Above those, on the shelf set into the wall, is my complete Animorphs collection, my picture of my middle brother and I as children, and in the corner facing out, All Colour but the Black, the Bleach art book. Above the Animorphs books, on the flat wall, a painting by Ira and myself in acryilics and watercolors. On that same self stretching across the left-hand wall is my Bleach collection, my One-Punch Man up through volume 15, my Zelda mangas, the Templar, Arizona books by Iron Spike, Adventure Time's Marceline and the Scream Queens by Meredith Gran et al, random assortment of comic books, a couple Pokémon mangas, and at the end, the Penguin Classics collection No. 22 of short works by a wide variety of authors and thinkers. 

Returning to the rear left-hand corner back at ground level are the four plastic drawers in which printed material is sorted and stored, atop which is stacked some unsorted material and art objects crafted by Ezra. A wooden frame from an old mirror I salvaged from the apartment I lived alone at before Ezra moved in with me--I used a camping knife given to me by a previous parter to work loose and disponse with the staples that held a rotting board backing to the frame, not without an immature and unenjoyable pleasure in misusing that tool, laden as it was with memory and meaning--is propped in front of a door set into the left-hand wall that leads into a crawlspace. In the mirror frame, in front of the white-painted door, hangs a thrifted scroll with inks of three goldfish derived from a Chinese style, hard to say which, hard to say the provenance, but a nice picture and a nice texture on the material of the scroll, which cost a dollar. Hung on the extreme ledge of the ornately carved top of the frame is my old censorship bookbag, with like banned books printed on it in Courier and the other side is the same print but redacted. I'm a big fan of censorship in that it generates reading lists that are either interesting to pursue or hysterically funny. The destruction of history and the ability to persecute private citizens for what they read or have around to read is less good, but omelettes require the breaking of eggs, as I am sure we all understand and is definitely revelant. 

Censorship bad. Just to be clear. Sometimes I do fail to understand how heavily I cloak my irony. This is already a digression, and no place for further elaboration, but as always in our modern times the question of the censorship of hate speech as a necessary exemption hangs over the question of censorship and free speech in general. My take is many takes, originating from many places and making use of different rhetroical leverage and thrust. In another time or place, dear reader, I will say more.

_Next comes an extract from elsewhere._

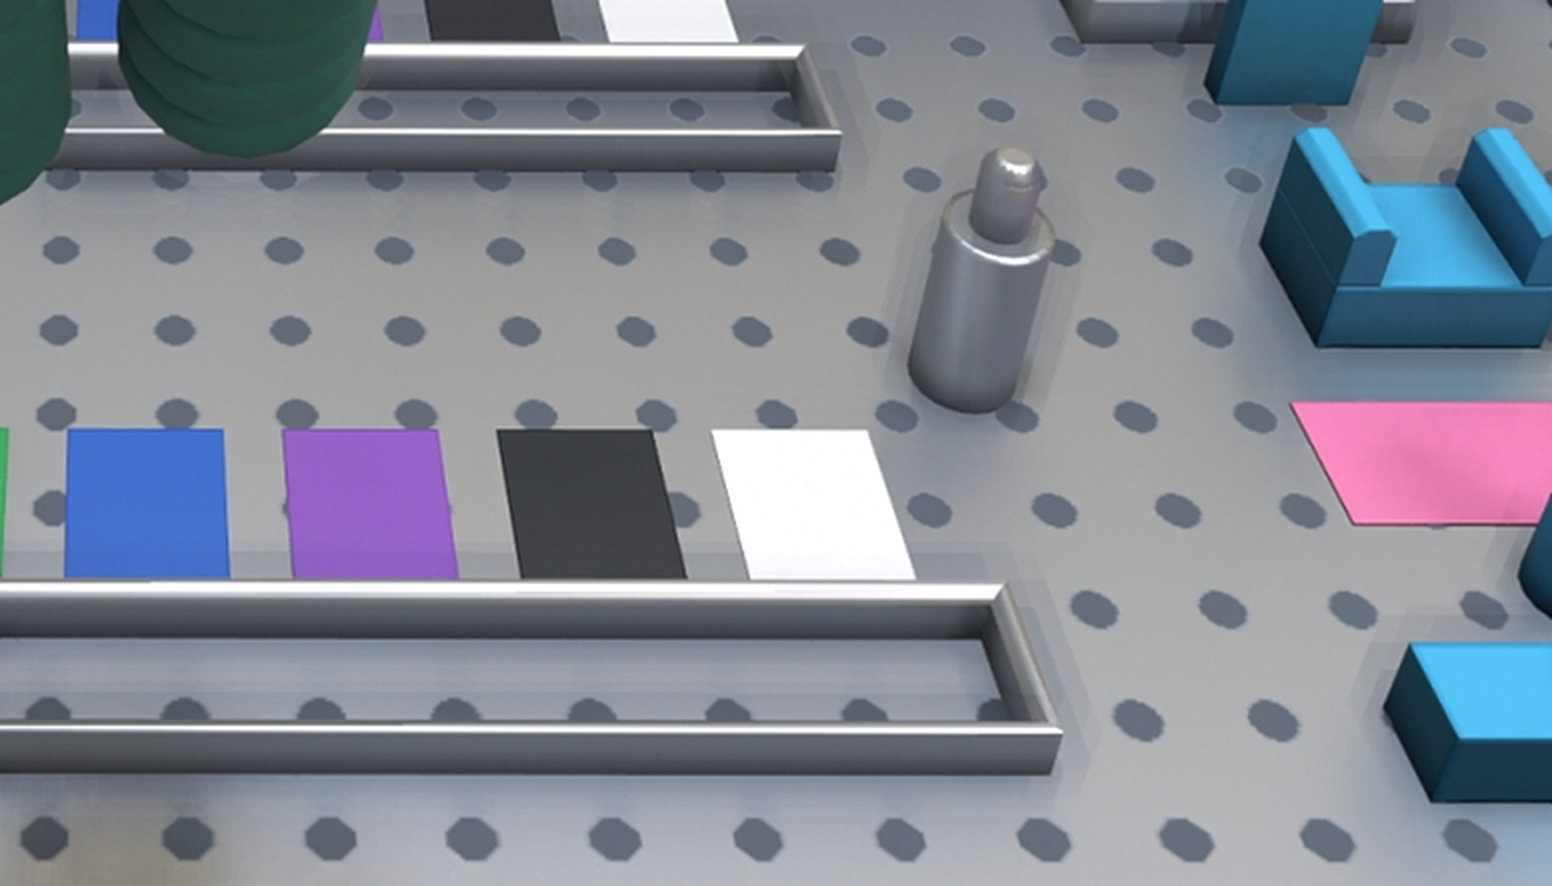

Moving on to the shelving along the left-hand wall at ground level, we have a small shelf extremely laden with art books, comic anthologies and collections, oversize comic novellas and novels, the three Dark Horse Zelda hardcover lore books, and photo essays, topped with and supporting a leaning pile of children's books large, small, in-between, and eclectic in as many other ways as I have been able to manage as well.

Built-in shelves are a feature of this bookroom, and the small shelf of children's lit and art is flush against the one on the left-hand wall. From top to bottom I have my Russians in fiction, my Germans and Central Europeans in fiction, books about writing and grammar, collections and anthologies in hardcover and large paperback--fiction, myth, and nonfiction. The adjacent shelf going towards the front wall is topped with more comics in volumes, anthologies, and collections, graphic novels, and art books. Beaneath them, large paperback fiction and hardcover fiction--as varied a bunch as in the first described shelf.  

Above it all, on the diagonal part of the ceiling, a painting by Ezra done on one of the large rectangular panels of the carboard box that held the mattress I bought that we both sleep on to this day. I love this painting, and it is one of the rescues I keep in my office. Ezra has his share of pictures and paintings I have made which I would sooner see destroyed; so it goes. 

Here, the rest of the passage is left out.